Combustion

By Dan Denning

“Consider a world like this, so different from the ordered one of a fraction of a second earlier, where the solid infrastructure of carbon and hydrogen atoms was arranged in an elegant lattice, then blown to pieces. In a cataclysmic instant, what was stable is reactive — electrons flash in and out of existence, molecules in the vapor are chopped apart or broken in half. Hydrogen atoms convert to water vapor, further heating the gasses instead of quenching the heat; stable molecules ‘crack’ as temperatures reach 1,200-1,400 degrees Celsius. More oxygen-charged air rushes into the vacuum, and we watch the flame build.”

– Joe Jackson, A World on Fire

“I would like to live long enough to see the effects of global warming. I’ve got an inside tip that it’s all a load of crap!”

– Homer Simpson

The quote above is from a book I picked up late last summer in Colorado about the “discovery” of oxygen by Joseph Priestly and Antoine Lavoisier. Both men isolated oxygen as the “currency” in life’s “basic economy”; or as author Joe Jackson puts it, “Each single breath sparks a slow combustion, the essential burning that provides the heat needed to keep us alive.”

What oxygen is to the body, energy is to the economy. That’s why current debates about how much energy we have left locked in fossil fuels are so important. Can we find more? Can we use it more efficiently and lengthen our lease on energy-intensive industrial life? Or clearing my throat here, are we on the verge of another great enlightenment in the physical sciences, the edge of epic breakthroughs, none greater than the discovery of some new and plentiful source of energy that does not force us to abandon the economy and the institutions that have sprung up around the oil age?

We’ll find out. Ben Franklin – a pretty nifty innovator himself – personified the spirit of the age. Franklin wrote that he “was born too soon.” Of scientific progress, he wrote, “It is impossible to imagine the heights to which it may be carried…the power of mind over matter.”

That’s what it’s really come down to, hasn’t it? Will innovation triumph over the physical realities of more expensive energy? You may have read John Mauldin’s letter this weekend quoting the work of Peter Huber and Mark Mills. Huber and Mills talk about “The Bottomless Well” of energy. I’m always grateful when John reviews a book, because it saves me the trouble of having to read it.

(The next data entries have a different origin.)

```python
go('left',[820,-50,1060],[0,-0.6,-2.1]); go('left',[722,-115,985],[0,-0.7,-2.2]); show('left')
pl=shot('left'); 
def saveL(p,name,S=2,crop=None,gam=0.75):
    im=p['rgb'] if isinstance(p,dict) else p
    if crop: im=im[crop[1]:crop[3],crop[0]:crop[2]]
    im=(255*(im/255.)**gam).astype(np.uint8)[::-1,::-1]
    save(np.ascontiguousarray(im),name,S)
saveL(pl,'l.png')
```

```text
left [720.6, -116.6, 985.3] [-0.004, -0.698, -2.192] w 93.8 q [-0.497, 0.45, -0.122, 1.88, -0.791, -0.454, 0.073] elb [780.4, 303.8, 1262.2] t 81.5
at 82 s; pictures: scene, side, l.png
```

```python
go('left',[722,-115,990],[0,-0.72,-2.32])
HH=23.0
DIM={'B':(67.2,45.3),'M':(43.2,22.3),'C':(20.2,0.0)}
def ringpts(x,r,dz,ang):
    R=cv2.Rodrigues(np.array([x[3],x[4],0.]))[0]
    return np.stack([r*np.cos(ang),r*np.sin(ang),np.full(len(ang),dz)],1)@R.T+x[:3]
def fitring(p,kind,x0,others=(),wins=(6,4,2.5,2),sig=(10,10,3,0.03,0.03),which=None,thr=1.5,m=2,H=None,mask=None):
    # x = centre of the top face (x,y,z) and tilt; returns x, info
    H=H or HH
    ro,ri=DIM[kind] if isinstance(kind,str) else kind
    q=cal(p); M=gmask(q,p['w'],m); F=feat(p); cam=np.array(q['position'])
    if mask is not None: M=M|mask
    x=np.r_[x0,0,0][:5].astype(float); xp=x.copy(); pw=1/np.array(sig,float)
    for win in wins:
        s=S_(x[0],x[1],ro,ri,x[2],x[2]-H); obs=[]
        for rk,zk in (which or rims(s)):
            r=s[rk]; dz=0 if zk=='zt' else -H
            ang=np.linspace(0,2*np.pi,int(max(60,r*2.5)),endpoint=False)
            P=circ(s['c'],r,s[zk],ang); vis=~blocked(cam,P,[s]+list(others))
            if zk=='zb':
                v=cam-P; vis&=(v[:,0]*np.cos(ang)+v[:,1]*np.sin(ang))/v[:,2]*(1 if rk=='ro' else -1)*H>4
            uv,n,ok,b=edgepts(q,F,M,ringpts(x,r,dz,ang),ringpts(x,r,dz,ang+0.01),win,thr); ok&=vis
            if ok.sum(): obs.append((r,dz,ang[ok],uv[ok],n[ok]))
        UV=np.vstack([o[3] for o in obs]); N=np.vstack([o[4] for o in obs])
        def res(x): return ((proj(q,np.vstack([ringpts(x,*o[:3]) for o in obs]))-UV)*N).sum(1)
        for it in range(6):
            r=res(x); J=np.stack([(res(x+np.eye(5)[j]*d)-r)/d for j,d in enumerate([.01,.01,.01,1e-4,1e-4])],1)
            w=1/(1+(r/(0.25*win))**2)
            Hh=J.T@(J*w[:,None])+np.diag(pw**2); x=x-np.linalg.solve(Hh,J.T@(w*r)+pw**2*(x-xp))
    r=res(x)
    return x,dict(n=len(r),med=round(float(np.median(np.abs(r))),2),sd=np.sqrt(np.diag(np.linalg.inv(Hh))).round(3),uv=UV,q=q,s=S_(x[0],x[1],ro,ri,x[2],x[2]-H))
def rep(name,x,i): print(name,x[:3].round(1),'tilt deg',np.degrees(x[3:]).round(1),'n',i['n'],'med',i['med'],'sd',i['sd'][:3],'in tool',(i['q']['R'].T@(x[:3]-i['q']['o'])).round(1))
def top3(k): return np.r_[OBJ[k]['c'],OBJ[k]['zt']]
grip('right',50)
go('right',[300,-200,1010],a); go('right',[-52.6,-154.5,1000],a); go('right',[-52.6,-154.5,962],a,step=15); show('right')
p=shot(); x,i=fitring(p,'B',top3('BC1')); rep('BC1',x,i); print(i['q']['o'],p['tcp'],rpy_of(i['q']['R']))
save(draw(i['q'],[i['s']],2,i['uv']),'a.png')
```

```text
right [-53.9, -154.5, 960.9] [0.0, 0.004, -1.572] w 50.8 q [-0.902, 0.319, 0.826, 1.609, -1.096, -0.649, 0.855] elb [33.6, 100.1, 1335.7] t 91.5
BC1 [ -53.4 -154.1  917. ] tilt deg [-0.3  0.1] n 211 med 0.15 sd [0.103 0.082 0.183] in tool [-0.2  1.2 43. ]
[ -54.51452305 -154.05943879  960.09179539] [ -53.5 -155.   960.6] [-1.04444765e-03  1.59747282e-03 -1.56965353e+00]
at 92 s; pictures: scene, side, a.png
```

According to John, Huber and Mills are the leading voices of the “innovation will save us crowd.” They make some interesting points, too…namely, that improvements in the efficiency of heat engines (internal combustion) are achievable. However, by their own admission, increased efficiency actually leads to more energy use, not less. This creates a problem and an opportunity, as I’ll show in a moment.

But there appears to be one glaring omission to their argument. It’s this: Electricity does not generate itself. For large economies, that means use of hydrocarbons, or, in some distant Hollywood/DARPA future, an economy based on uranium.

As an investor, the technology lead is to investigate and invest in the companies making more efficient heat engines, especially diesel. But the story doesn’t end with greater efficiencies and new technologies. Remember, increased efficiency leads to greater resource demand, not less. Let’s follow the logic through that more efficient engines lead to greater demand for electricity.

It means greater reliance on fossil fuels for power generation, doesn’t it? After all, most electricity generation comes from natural gas and coal, with hydroelectric and nuclear chipping in. Even if Huber and Mills are right about the advent of more efficient cars powered by electricity, they are still, indirectly, arguing for fossil fuels. Where else will electric power come from?

Huber and Mills suggest that the largest costs in electric power generation are not the fuel, but the capital infrastructure and distribution. Yet by their own math, raw fuel accounts for half the cost of electric power generation with natural gas and one-third with coal.

Let me ask you a question. If natural gas is a depleting resource (as our own Department of Energy admits), then using natural gas as the basis of future electric generation is a sucker’s bet. Your chief fuel input becomes a larger and larger percentage of the total cost as gas gets more expensive. Perhaps this is why so few new natural gas-fired plants are being built…and why the Army Corps of Engineers and the Department of Energy see a huge increase in coal-fired electric production, and a decrease in gas-fired.

Won’t the price of coal go up as it becomes the dominant source of electric power generation in the West, and in China, and in India? Although bituminous coal has fewer BTUs than anthracite coal, it is, at least in the Western United States, much closer to the surface. That means you can use big machines to scrape it out, instead of thousands of unionized workers.

I suppose that more capital investment in coal might eventually lower the price of coal. But a lot of that depends on what other uses we can find for coal. We know it will take on (or resume) its leading role in electric power generation. But with gasification and liquefaction…it may begin to take on some of oil’s role in fueling transportation, which accounts for a huge chunk of American energy use.

Coal is versatile like that. In fact, I’d venture to say it’s the most versatile of the hydrocarbons left in abundance – except, of course, for oil. But coal we have. Oil we don’t. I vote for coal. After drilling in the Outer Continental Shelf, increased coal production is the next phase of America’s Last Great Energy Boom.